Et puis sa femme et même son propre fils l'ont quitté. Fritz Haber part désespéré pour la Suisse. Dans l'un des hôtels de la ville de Bâle, il meurt le 29 janvier 1934 à l'âge de 65 ans. Dans son numéro, une lettre de Max Planck a été découverte, que Fritz a relue avant sa mort: «La seule chose qui me soulage dans cet état de dépression est la pensée que nous vivons une époque de catastrophe que toute révolution apporte avec nous, et que nous beaucoup de ce qui arrive doit être perçu comme un phénomène naturel … »Fritz Haber a eu la chance de ne pas apprendre une autre terrible ironie du sort: que quelques années plus tard, tous ses nombreux parents qui vivaient à Breslau ont été détruits dans le camp de concentration de Dachau.

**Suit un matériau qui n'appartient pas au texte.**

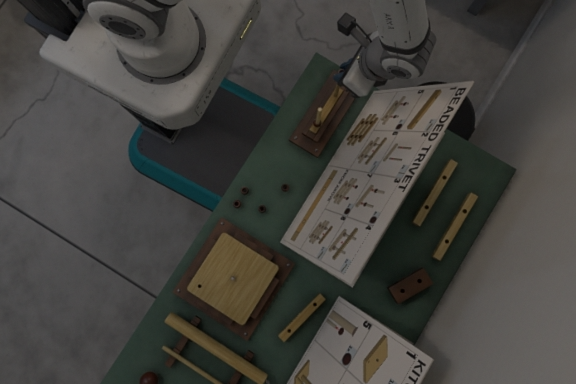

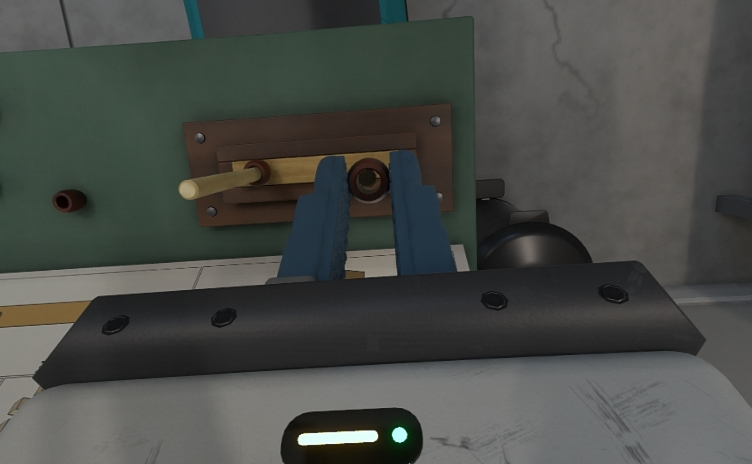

Et ils n'ont pas été morts de faim, ni abattus, ni brûlés dans des fours, mais empoisonnés avec l'aide de son idée originale - le gaz Cyclone-B. Il n'a pas non plus découvert que son fils Hermann Haber s'était suicidé lorsqu'il a appris des documents des procès de Nuremberg que son père - bien qu'indirectement - était impliqué dans le meurtre de plus d'un million de Juifs …

Un fait très intéressant: l'institut toujours en activité à Berlin, fondé par Fritz Haber, porte désormais son nom. Ils essaient de ne pas se souvenir du développement de "Cyclone-B". PS Aujourd'hui, les armes chimiques sont interdites car inhumaines. Une décision très juste! Je veux juste demander: une balle, une mine, une grenade - ils sont humains, non?